Understanding and Managing Disk Space on your MongoDB Server

Disk storage is a critical resource for any scalable database system. The performance of your disk-based databases will depend on how data is managed on the disk. Your MongoDB server supports various pluggable storage engines that handle storage management and initially store all documents sequentially. As the database grows and multiple write operations run, this contiguous space gets fragmented into smaller blocks with chunks of free space in between. The typical solution is to increase the disk size, however, there are alternatives that can help you regain the free space without having to scale your disk size. One important thing to be aware of is MongoDB storage statistics and how you can compact or repair the database to handle fragmentation.

How Large is Your Database, Really?

You should always keep an eye on the amount of free disk space on your production server, and also prudent to know your database size when you’re paying for it on a cloud platform. MongoDB has a command db.stats() that can provide insights into the storage statistics of a MongoDB instance.

>db.stats()
{
	"db" : "test",
	"collections" : 5,
	"views" : 0,
	"objects" : 53829,
	"avgObjSize" : 43.555,
	"dataSize" : 2344556121,
	"storageSize" :3124416336,
	"numExtents" : 0,
	"indexes" : 7,
	"indexSize" : 8096876,
	"ok" : 1
}

dataSize

The total size in bytes of the uncompressed data held in this database.

storageSize

The total amount of disk space allocated to all collections in the database.

The response of db.stats() is dependent on the type of MongoDB engine. You can find your version-dependent description of the above metrics at MongoDB documentation.

Why the big difference between storageSize and dataSize? This is due to fragmentation of data files explained earlier. MongoDB tries to reuse free space in between fragmented data whenever possible and does not release it to the operating system. However, in WiredTiger, storageSize may be smaller than dataSize if compression is enabled.

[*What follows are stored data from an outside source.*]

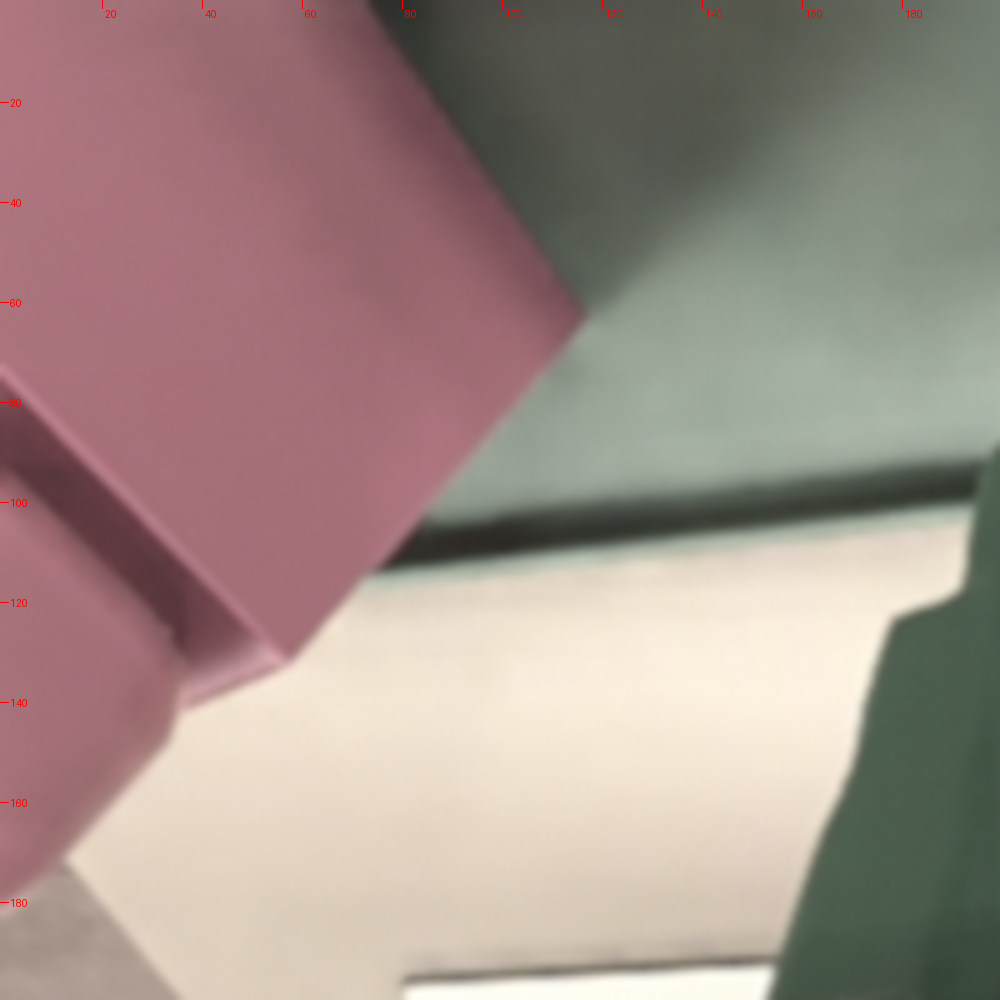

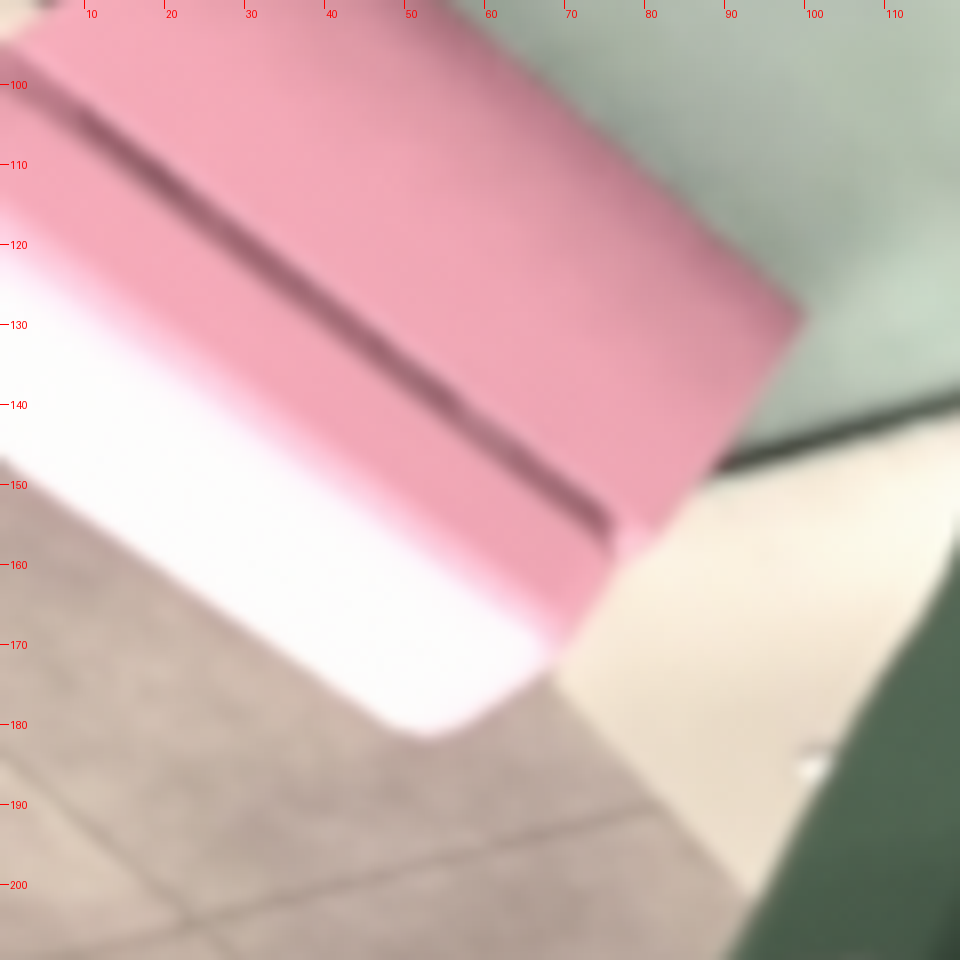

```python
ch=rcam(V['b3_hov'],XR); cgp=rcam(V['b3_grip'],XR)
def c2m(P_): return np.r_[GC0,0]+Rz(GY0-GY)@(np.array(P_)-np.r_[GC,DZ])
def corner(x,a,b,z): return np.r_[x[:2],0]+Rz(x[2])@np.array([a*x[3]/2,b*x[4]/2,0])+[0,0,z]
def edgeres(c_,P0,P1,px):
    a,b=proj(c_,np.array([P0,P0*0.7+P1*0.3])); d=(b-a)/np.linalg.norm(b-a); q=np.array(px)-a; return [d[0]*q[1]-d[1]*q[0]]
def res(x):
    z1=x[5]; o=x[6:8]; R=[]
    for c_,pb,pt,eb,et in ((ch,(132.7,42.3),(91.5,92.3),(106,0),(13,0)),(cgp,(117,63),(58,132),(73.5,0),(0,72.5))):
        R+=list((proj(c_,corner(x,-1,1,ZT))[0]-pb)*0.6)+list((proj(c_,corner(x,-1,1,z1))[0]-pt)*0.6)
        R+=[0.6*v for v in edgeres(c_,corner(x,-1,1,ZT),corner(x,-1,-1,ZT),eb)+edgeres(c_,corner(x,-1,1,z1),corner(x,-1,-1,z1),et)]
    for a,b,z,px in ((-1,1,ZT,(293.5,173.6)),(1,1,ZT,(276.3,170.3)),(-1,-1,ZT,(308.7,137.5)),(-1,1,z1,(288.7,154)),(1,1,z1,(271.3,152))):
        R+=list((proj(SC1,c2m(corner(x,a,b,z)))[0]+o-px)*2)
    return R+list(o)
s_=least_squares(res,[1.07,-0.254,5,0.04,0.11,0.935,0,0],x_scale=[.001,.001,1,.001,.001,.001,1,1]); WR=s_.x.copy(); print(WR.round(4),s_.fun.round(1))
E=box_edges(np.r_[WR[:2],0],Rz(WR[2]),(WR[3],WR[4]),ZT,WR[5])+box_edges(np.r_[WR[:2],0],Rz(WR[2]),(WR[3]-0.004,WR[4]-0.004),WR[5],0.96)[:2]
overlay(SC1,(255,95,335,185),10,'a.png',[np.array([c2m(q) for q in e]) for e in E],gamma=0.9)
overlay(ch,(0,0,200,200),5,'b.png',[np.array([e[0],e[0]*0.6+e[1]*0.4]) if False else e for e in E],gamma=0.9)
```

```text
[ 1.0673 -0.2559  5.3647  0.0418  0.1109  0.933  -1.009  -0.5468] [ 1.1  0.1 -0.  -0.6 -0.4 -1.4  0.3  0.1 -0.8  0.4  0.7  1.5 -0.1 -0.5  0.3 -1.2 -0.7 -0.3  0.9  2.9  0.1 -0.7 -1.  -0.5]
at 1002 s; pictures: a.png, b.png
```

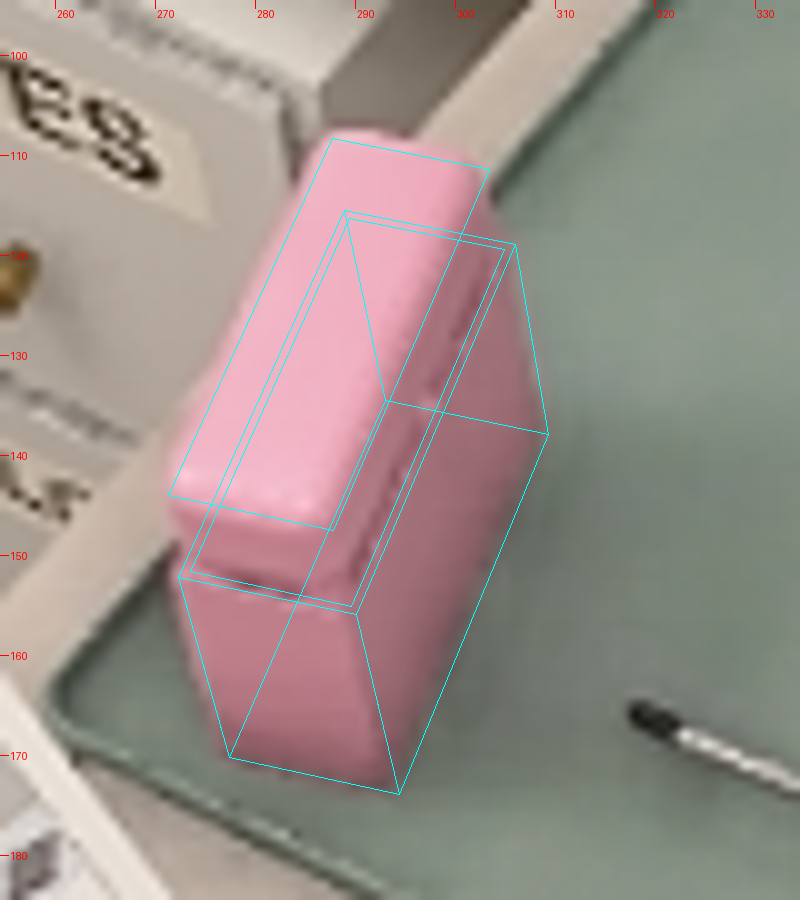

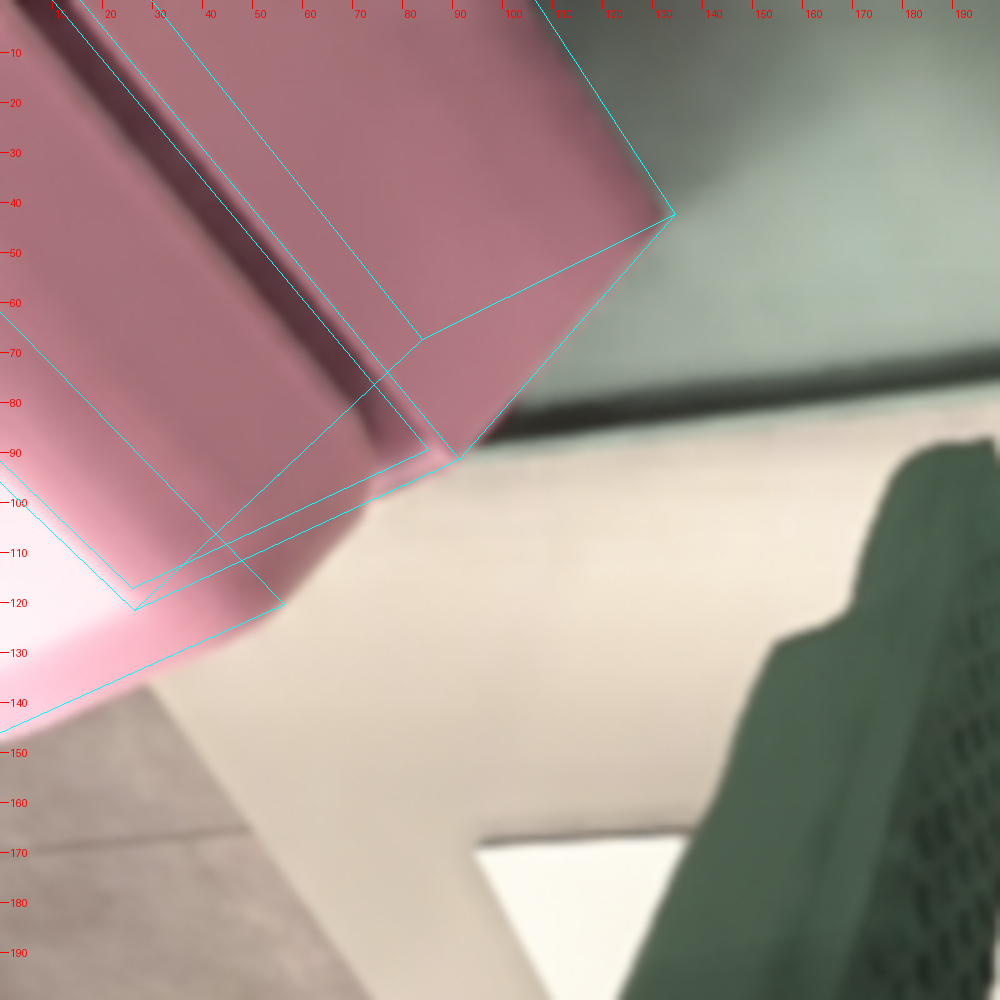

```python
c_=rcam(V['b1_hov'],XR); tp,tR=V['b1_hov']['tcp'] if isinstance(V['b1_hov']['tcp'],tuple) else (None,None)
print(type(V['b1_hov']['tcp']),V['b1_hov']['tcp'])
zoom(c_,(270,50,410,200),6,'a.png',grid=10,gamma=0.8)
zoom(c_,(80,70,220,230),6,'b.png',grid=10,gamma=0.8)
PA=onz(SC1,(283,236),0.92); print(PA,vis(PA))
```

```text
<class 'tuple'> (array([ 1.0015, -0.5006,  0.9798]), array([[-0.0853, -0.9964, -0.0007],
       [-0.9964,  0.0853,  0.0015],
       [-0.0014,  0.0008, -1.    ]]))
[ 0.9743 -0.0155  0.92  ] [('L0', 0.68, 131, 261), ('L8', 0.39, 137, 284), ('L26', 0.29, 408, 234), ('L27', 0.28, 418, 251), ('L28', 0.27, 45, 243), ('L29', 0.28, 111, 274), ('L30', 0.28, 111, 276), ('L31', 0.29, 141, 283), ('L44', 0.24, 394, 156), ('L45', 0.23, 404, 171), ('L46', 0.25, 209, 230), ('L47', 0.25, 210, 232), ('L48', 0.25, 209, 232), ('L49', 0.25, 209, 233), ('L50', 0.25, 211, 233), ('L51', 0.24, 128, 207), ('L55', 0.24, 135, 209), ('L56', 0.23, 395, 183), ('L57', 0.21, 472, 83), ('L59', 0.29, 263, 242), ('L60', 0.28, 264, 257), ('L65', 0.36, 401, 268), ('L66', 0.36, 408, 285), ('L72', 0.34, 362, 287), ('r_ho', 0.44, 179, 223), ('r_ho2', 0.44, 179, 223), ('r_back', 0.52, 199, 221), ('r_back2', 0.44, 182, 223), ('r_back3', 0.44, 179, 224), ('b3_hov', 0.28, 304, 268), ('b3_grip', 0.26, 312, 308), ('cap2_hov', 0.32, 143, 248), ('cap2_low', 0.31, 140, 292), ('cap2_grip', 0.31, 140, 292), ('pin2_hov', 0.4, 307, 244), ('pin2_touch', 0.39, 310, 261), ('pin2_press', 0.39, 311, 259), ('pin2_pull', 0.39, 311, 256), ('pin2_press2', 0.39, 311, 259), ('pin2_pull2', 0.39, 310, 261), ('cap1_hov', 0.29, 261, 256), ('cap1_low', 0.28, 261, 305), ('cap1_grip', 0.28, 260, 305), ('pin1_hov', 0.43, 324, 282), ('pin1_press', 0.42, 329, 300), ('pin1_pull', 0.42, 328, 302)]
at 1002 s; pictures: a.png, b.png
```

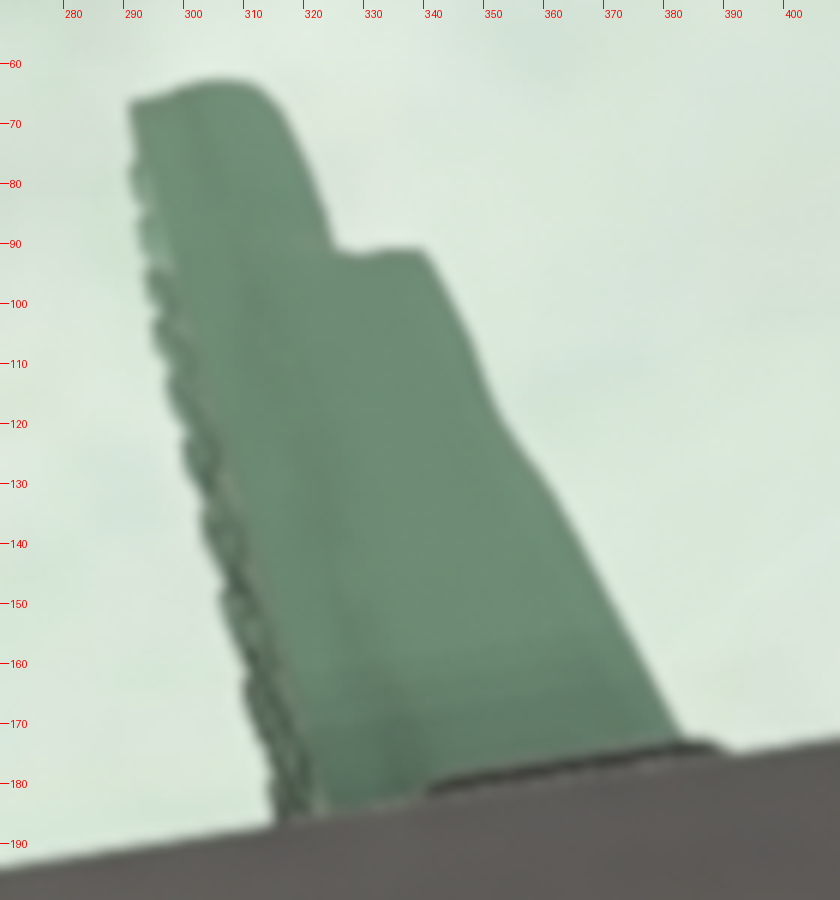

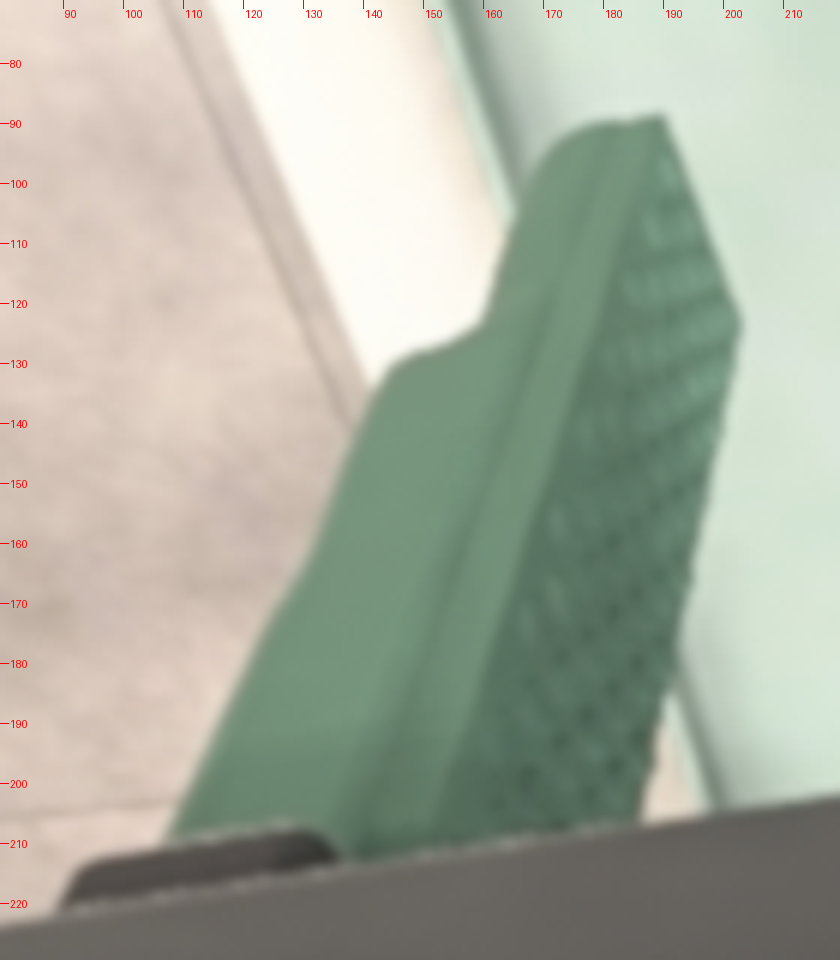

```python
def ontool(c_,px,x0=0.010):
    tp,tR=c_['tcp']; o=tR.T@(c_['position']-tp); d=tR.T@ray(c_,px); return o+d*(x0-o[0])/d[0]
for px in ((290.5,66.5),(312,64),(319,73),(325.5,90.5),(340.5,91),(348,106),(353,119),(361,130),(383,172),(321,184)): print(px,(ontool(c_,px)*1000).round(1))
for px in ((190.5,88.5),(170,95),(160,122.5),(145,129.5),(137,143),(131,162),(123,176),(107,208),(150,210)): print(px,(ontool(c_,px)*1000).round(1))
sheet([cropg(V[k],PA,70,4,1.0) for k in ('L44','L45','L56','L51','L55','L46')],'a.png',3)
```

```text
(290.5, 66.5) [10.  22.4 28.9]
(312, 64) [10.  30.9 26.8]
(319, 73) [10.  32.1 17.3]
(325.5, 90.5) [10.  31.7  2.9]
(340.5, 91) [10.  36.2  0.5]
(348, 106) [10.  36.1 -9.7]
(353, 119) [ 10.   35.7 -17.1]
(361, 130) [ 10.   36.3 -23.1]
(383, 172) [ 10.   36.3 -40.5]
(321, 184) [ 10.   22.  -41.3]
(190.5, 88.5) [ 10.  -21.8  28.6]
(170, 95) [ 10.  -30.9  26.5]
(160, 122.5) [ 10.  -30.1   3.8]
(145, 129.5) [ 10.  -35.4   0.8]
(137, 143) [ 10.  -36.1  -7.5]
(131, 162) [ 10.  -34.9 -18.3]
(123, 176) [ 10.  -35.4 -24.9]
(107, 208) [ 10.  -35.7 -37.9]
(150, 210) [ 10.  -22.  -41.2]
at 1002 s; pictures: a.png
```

In the event a large chunk of data is deleted from a collection and the collection never uses the deleted space for new documents, this space needs to be returned to the operating system so that it can be used by your other databases or collections. You’ll need to run a compact or repair operation in order to defragment the disk space and regain the usable free space.

Compacting MongoDB

MongoDB compact operation rewrites all documents and indexes in a collection to contiguous blocks of disk space. However, this operation blocks all other operations on the database to which the collection belongs. So, for a standalone server, it’s recommended to run it during a maintenance window, and for replica sets, you should run it in a rolling fashion for each shard. This means compacting all secondaries first, and then finally the primary so your database availability is not affected. The syntax of the command is:

db.runCommand({compact: collection-name })

1. MMAPv1

  • Compaction operation defragments data files & indexes. However, keep in ming that it does not release space to the operating system. The operation is still useful to defragment and create more contiguous space for reuse by MongoDB, but it’s of no use when the free disk space is very low.
  • An additional disk space up to 2GB  is required during the compaction operation.
  • A database level lock is held during the compaction operation.

2. WiredTiger

The WiredTiger engine provides compression by default which consumes less disk space than MMAPv1.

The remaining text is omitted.